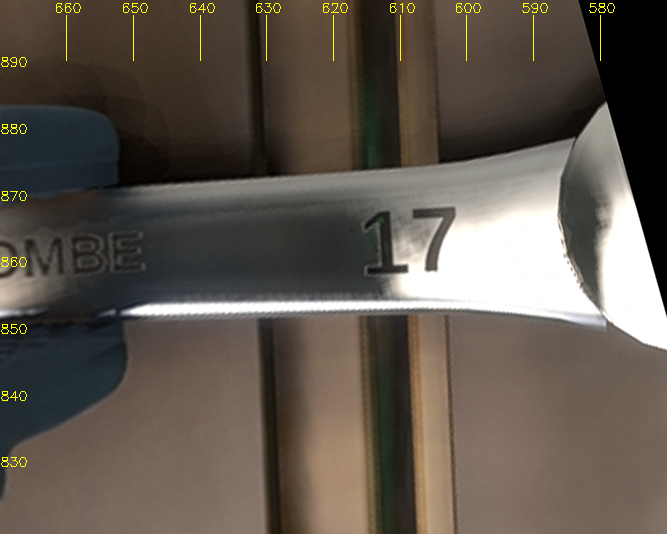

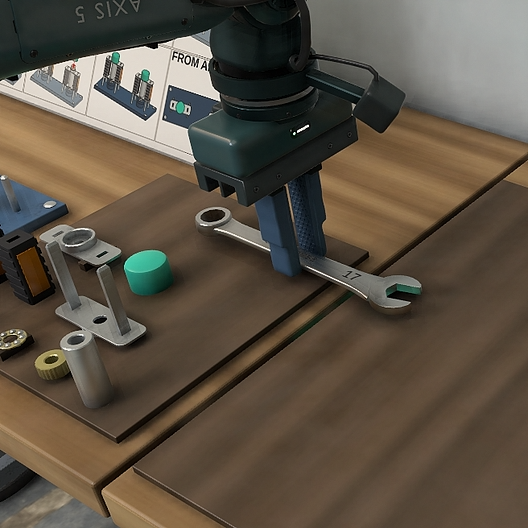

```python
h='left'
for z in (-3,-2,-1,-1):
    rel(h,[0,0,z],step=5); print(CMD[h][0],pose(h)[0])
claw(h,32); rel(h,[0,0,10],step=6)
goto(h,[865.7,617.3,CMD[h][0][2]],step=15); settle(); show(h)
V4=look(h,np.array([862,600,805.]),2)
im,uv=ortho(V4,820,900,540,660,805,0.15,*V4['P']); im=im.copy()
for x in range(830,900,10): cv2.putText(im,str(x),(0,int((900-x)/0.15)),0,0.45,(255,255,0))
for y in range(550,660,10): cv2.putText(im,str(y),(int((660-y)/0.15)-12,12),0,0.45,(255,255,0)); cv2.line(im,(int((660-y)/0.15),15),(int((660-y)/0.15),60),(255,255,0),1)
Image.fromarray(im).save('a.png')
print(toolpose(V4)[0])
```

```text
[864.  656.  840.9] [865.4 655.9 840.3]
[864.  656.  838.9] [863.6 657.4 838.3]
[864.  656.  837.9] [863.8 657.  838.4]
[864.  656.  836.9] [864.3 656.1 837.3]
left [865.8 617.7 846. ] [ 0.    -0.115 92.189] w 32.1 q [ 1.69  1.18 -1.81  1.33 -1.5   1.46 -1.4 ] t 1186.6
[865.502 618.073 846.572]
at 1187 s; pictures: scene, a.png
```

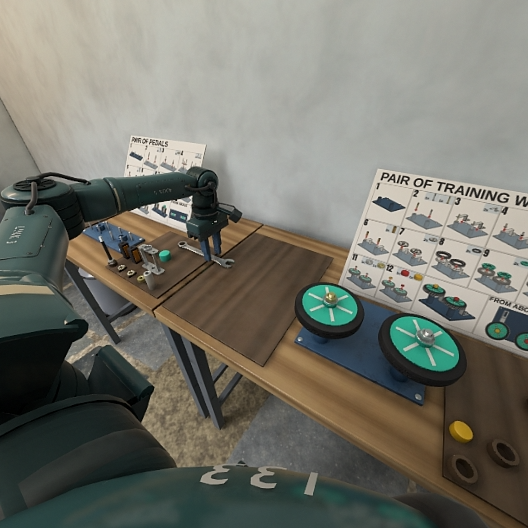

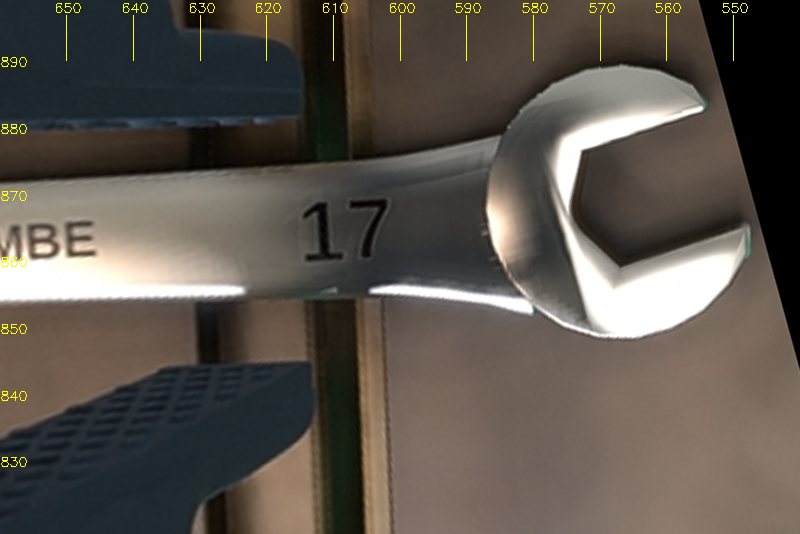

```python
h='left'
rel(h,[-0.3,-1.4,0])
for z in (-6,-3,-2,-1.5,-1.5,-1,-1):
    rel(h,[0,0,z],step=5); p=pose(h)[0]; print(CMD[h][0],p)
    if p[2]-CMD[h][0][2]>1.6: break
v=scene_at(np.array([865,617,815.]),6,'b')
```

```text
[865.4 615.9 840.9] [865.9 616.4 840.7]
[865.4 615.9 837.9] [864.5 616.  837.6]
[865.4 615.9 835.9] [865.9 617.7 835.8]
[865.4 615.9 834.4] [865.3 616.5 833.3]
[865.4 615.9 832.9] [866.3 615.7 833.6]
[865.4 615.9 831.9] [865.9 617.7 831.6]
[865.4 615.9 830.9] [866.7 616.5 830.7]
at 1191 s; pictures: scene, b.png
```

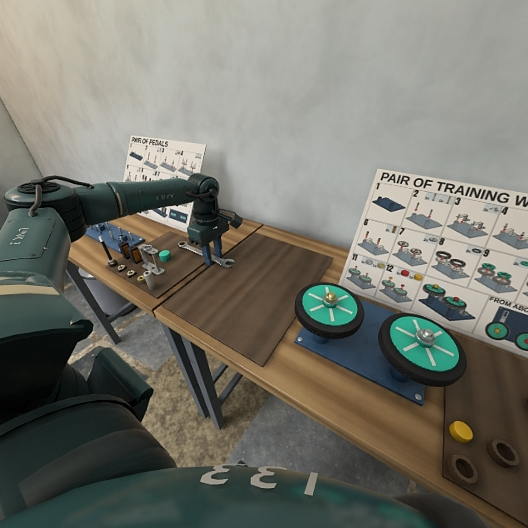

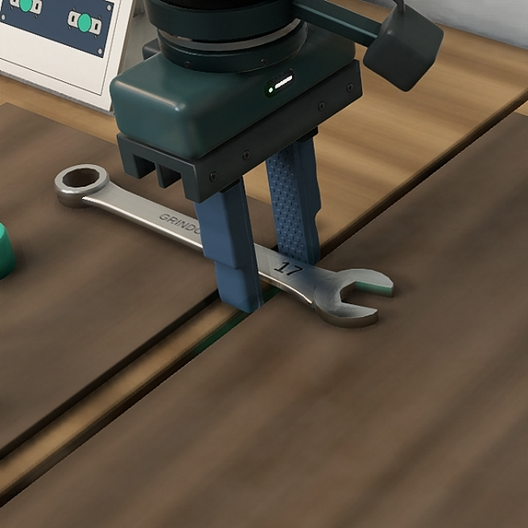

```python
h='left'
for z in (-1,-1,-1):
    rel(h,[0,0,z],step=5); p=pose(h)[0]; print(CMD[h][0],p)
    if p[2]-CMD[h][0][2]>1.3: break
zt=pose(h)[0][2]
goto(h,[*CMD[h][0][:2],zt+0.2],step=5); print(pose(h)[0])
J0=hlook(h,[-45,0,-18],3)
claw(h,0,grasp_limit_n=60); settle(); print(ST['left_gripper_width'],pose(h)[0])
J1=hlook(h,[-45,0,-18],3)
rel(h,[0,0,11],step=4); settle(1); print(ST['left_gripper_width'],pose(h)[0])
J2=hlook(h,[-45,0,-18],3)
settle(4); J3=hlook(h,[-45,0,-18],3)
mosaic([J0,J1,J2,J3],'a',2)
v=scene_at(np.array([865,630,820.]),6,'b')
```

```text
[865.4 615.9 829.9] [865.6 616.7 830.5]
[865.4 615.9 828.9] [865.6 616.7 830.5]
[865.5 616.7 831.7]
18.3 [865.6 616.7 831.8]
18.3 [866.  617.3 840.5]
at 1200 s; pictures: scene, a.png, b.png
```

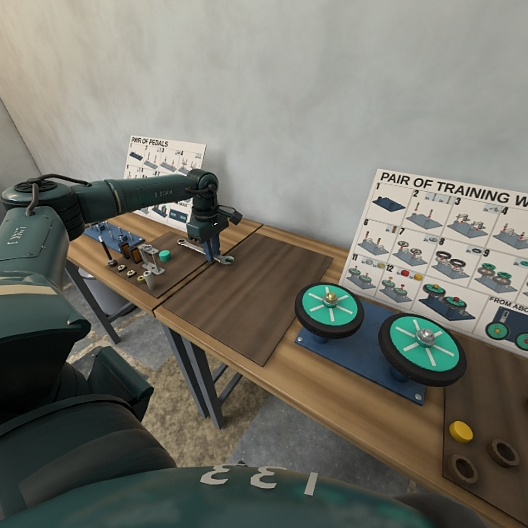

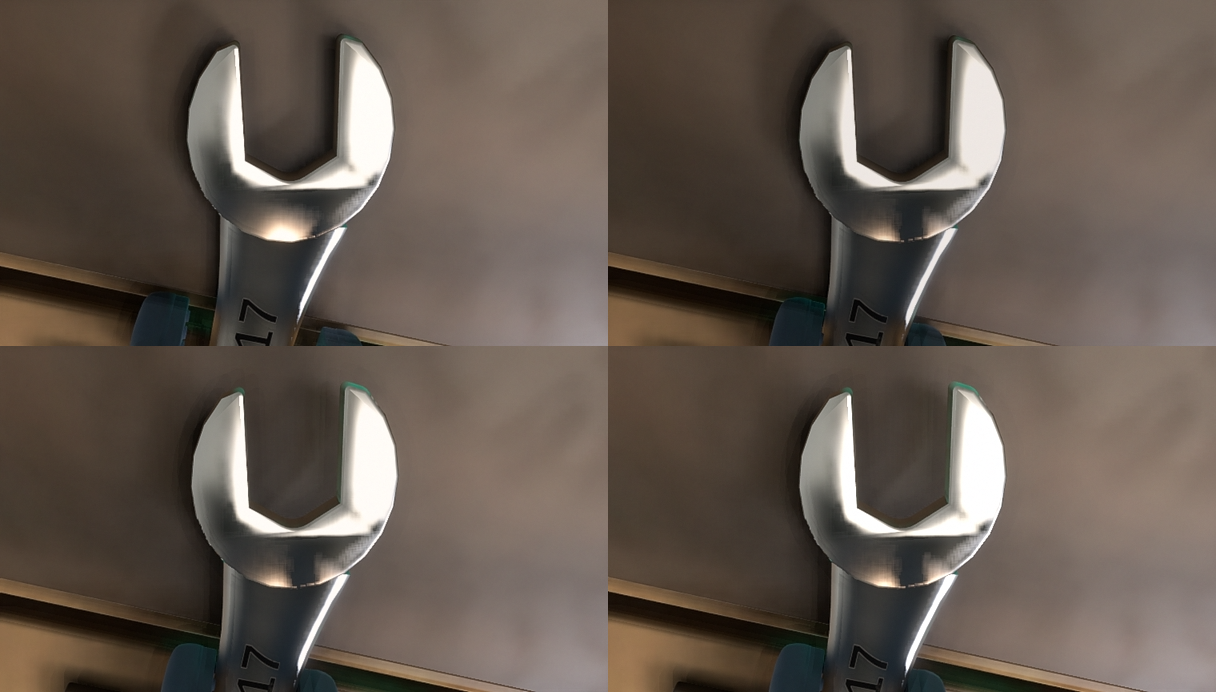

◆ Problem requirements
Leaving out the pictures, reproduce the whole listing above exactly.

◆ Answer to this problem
```python
h='left'
for z in (-3,-2,-1,-1):
    rel(h,[0,0,z],step=5); print(CMD[h][0],pose(h)[0])
claw(h,32); rel(h,[0,0,10],step=6)
goto(h,[865.7,617.3,CMD[h][0][2]],step=15); settle(); show(h)
V4=look(h,np.array([862,600,805.]),2)
im,uv=ortho(V4,820,900,540,660,805,0.15,*V4['P']); im=im.copy()
for x in range(830,900,10): cv2.putText(im,str(x),(0,int((900-x)/0.15)),0,0.45,(255,255,0))
for y in range(550,660,10): cv2.putText(im,str(y),(int((660-y)/0.15)-12,12),0,0.45,(255,255,0)); cv2.line(im,(int((660-y)/0.15),15),(int((660-y)/0.15),60),(255,255,0),1)
Image.fromarray(im).save('a.png')
print(toolpose(V4)[0])
```

```text
[864.  656.  840.9] [865.4 655.9 840.3]
[864.  656.  838.9] [863.6 657.4 838.3]
[864.  656.  837.9] [863.8 657.  838.4]
[864.  656.  836.9] [864.3 656.1 837.3]
left [865.8 617.7 846. ] [ 0.    -0.115 92.189] w 32.1 q [ 1.69  1.18 -1.81  1.33 -1.5   1.46 -1.4 ] t 1186.6
[865.502 618.073 846.572]
at 1187 s; pictures: scene, a.png
```



```python
h='left'
rel(h,[-0.3,-1.4,0])
for z in (-6,-3,-2,-1.5,-1.5,-1,-1):
    rel(h,[0,0,z],step=5); p=pose(h)[0]; print(CMD[h][0],p)
    if p[2]-CMD[h][0][2]>1.6: break
v=scene_at(np.array([865,617,815.]),6,'b')
```

```text
[865.4 615.9 840.9] [865.9 616.4 840.7]
[865.4 615.9 837.9] [864.5 616.  837.6]
[865.4 615.9 835.9] [865.9 617.7 835.8]
[865.4 615.9 834.4] [865.3 616.5 833.3]
[865.4 615.9 832.9] [866.3 615.7 833.6]
[865.4 615.9 831.9] [865.9 617.7 831.6]
[865.4 615.9 830.9] [866.7 616.5 830.7]
at 1191 s; pictures: scene, b.png
```



```python
h='left'
for z in (-1,-1,-1):
    rel(h,[0,0,z],step=5); p=pose(h)[0]; print(CMD[h][0],p)
    if p[2]-CMD[h][0][2]>1.3: break
zt=pose(h)[0][2]
goto(h,[*CMD[h][0][:2],zt+0.2],step=5); print(pose(h)[0])
J0=hlook(h,[-45,0,-18],3)
claw(h,0,grasp_limit_n=60); settle(); print(ST['left_gripper_width'],pose(h)[0])
J1=hlook(h,[-45,0,-18],3)
rel(h,[0,0,11],step=4); settle(1); print(ST['left_gripper_width'],pose(h)[0])
J2=hlook(h,[-45,0,-18],3)
settle(4); J3=hlook(h,[-45,0,-18],3)
mosaic([J0,J1,J2,J3],'a',2)
v=scene_at(np.array([865,630,820.]),6,'b')
```

```text
[865.4 615.9 829.9] [865.6 616.7 830.5]
[865.4 615.9 828.9] [865.6 616.7 830.5]
[865.5 616.7 831.7]
18.3 [865.6 616.7 831.8]
18.3 [866.  617.3 840.5]
at 1200 s; pictures: scene, a.png, b.png
```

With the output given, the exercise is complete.